I figured I’d do better on my own
But then followed eleven years of bumb’lin’ around and livin’ kinda hand-in-mouth
De meeste mensen weten niet beter dan dat Seasick Steve dat zijn hele leven deed: zwerven, als dakloze, meeliftend op vrachttreinen door Amerika. Tot hij ineens, inmiddels ver in de zestig, ontdekt werd als muzikant en de wereld veroverde.
De waarheid is iets minder romantisch, maar zeker zo spannend. Want na zijn jaren als dakloze, en na een enkel bezoekje aan de gevangenis, toert hij eind jaren zestig al met bluesmuzikanten. In San Francisco komt hij terecht in de scene rond andere artiesten als Joni Mitchell, en hij leert er onder andere genoeg over geluidstechniek om later platen te kunnen produceren.

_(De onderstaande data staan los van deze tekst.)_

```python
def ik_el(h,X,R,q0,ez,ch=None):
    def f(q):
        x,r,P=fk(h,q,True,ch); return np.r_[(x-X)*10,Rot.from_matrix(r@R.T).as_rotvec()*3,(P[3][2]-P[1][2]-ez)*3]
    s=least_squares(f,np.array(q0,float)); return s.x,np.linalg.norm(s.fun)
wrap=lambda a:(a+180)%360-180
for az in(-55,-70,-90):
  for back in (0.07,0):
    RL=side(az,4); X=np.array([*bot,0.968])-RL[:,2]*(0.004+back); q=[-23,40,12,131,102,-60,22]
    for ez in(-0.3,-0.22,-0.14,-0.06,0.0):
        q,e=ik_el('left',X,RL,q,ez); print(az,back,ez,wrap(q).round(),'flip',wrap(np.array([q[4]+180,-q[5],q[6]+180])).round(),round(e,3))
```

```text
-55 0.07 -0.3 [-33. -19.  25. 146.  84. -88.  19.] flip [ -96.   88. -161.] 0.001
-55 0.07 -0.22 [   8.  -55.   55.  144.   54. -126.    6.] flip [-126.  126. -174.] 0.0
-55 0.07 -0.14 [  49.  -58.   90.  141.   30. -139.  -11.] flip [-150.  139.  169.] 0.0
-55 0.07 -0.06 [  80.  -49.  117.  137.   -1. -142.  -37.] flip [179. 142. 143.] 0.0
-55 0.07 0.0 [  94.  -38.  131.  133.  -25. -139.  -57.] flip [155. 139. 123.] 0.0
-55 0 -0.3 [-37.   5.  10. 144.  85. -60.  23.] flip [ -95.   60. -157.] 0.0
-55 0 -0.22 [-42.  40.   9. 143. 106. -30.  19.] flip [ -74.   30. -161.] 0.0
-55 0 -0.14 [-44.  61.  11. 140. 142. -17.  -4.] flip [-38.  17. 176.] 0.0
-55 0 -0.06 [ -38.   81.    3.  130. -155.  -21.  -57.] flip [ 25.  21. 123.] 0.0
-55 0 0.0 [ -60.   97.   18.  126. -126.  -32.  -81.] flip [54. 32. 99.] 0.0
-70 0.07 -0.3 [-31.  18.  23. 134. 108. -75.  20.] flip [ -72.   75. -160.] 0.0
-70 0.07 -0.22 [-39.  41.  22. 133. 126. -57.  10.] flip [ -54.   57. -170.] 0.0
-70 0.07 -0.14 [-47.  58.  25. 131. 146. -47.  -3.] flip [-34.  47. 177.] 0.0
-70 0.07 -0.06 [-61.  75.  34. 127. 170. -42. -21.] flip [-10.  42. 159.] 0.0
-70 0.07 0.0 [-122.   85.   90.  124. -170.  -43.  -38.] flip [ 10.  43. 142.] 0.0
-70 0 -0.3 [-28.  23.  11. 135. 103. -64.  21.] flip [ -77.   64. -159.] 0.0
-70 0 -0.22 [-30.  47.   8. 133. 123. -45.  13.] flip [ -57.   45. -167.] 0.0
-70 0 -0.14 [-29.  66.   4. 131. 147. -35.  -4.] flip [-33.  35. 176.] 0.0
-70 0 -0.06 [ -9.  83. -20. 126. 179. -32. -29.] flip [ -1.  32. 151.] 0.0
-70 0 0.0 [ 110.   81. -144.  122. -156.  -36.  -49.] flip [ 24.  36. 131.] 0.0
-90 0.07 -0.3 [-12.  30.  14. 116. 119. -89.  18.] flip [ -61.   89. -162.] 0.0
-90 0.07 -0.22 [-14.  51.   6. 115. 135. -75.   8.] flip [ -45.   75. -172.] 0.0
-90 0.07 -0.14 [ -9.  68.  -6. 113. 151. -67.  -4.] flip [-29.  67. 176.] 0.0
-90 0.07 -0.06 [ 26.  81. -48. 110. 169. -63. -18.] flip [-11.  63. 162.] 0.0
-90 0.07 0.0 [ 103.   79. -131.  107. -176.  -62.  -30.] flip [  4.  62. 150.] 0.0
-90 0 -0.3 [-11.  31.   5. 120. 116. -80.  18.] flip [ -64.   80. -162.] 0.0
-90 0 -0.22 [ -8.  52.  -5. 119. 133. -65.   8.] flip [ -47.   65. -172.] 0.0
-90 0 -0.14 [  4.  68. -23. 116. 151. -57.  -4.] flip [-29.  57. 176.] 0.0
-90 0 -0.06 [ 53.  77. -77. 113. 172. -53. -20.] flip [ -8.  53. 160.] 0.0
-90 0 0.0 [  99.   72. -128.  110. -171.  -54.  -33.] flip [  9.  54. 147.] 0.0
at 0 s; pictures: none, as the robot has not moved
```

Begin jaren zeventig kiest hij opnieuw voor het avontuur. ‘Ik had 110 dollar op zak en een enkeltje Parijs kostte 100 dollar’, vertelt Steve later met smaak. ‘Dus vanaf vliegveld Charles de Gaulle ging het richting centrum, om opnieuw als straatmuzikant mijn geld te verdienen.’
Op die straten ontwikkelt hij zijn geheel eigen stijl. Niet de gelikte blues die in de charts populair is, maar de rauwe en gruizige variant. De reden voor die aanpak? Heel simpel. ‘Heel clean en mooi de gitaar spelen helpt je niet op straat. Je moet een liedje dansbaar en luidruchtig maken, het was gewoon een middel om ervoor te zorgen dat mensen niet wegliepen.’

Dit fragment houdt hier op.